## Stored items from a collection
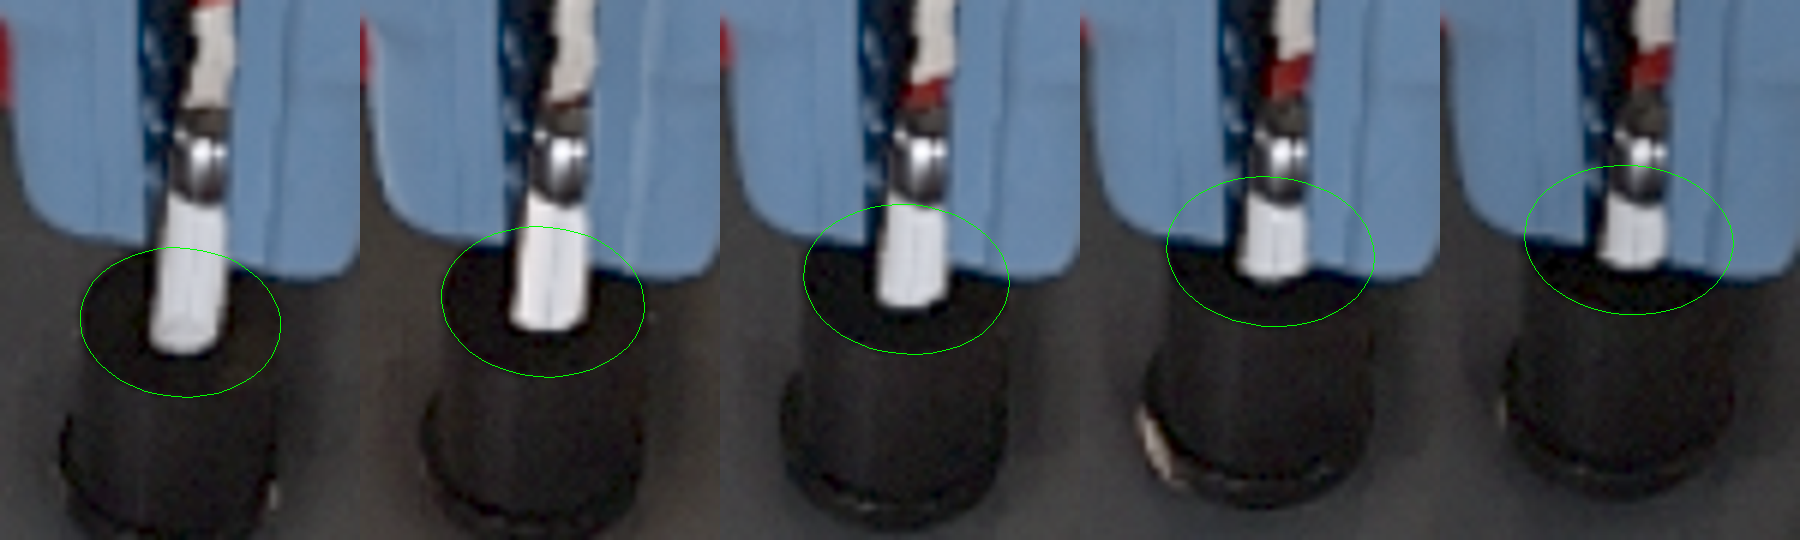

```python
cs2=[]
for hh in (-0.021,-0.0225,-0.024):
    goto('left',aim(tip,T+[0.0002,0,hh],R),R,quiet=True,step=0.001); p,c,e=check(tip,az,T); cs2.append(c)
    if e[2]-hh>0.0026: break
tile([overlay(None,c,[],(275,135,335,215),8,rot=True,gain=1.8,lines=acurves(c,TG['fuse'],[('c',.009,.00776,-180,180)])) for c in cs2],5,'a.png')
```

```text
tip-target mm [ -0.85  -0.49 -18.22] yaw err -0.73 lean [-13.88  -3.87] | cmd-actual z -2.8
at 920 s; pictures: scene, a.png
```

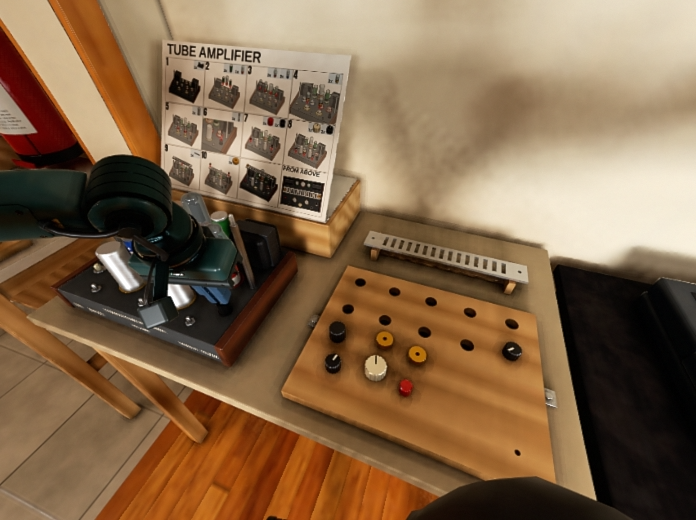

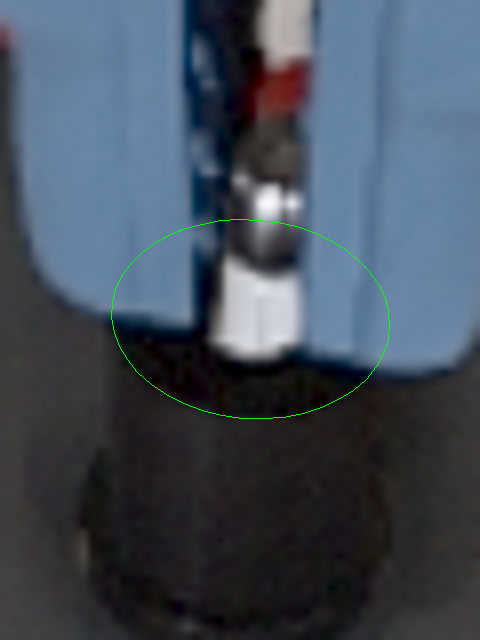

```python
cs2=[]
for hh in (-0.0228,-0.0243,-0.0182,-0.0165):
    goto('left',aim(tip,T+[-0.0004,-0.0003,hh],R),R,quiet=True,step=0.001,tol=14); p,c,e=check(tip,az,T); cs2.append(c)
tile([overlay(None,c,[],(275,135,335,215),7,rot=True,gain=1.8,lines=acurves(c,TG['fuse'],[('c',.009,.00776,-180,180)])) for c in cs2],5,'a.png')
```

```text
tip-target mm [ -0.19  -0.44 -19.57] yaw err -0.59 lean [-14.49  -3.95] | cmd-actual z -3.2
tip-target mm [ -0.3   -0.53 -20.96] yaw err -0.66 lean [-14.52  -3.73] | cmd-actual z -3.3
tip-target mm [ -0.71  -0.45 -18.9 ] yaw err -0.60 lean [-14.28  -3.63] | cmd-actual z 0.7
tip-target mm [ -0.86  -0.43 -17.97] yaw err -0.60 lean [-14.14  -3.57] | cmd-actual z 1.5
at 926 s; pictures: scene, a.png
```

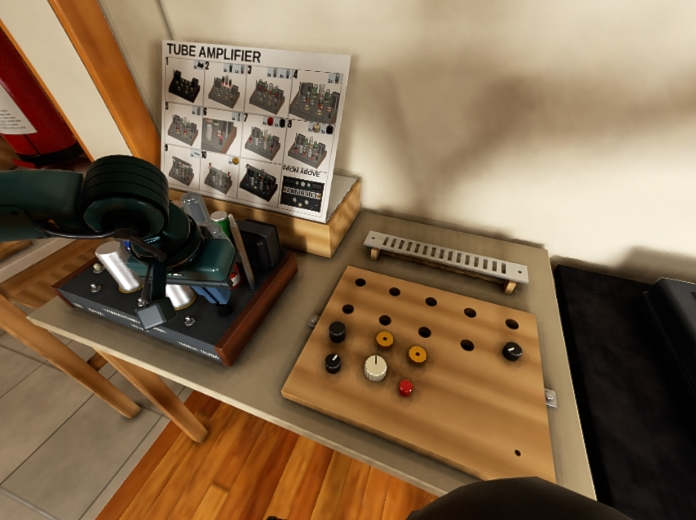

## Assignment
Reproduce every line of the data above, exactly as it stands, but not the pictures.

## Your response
```python
cs2=[]
for hh in (-0.021,-0.0225,-0.024):
    goto('left',aim(tip,T+[0.0002,0,hh],R),R,quiet=True,step=0.001); p,c,e=check(tip,az,T); cs2.append(c)
    if e[2]-hh>0.0026: break
tile([overlay(None,c,[],(275,135,335,215),8,rot=True,gain=1.8,lines=acurves(c,TG['fuse'],[('c',.009,.00776,-180,180)])) for c in cs2],5,'a.png')
```

```text
tip-target mm [ -0.85  -0.49 -18.22] yaw err -0.73 lean [-13.88  -3.87] | cmd-actual z -2.8
at 920 s; pictures: scene, a.png
```



```python
cs2=[]
for hh in (-0.0228,-0.0243,-0.0182,-0.0165):
    goto('left',aim(tip,T+[-0.0004,-0.0003,hh],R),R,quiet=True,step=0.001,tol=14); p,c,e=check(tip,az,T); cs2.append(c)
tile([overlay(None,c,[],(275,135,335,215),7,rot=True,gain=1.8,lines=acurves(c,TG['fuse'],[('c',.009,.00776,-180,180)])) for c in cs2],5,'a.png')
```

```text
tip-target mm [ -0.19  -0.44 -19.57] yaw err -0.59 lean [-14.49  -3.95] | cmd-actual z -3.2
tip-target mm [ -0.3   -0.53 -20.96] yaw err -0.66 lean [-14.52  -3.73] | cmd-actual z -3.3
tip-target mm [ -0.71  -0.45 -18.9 ] yaw err -0.60 lean [-14.28  -3.63] | cmd-actual z 0.7
tip-target mm [ -0.86  -0.43 -17.97] yaw err -0.60 lean [-14.14  -3.57] | cmd-actual z 1.5
at 926 s; pictures: scene, a.png
```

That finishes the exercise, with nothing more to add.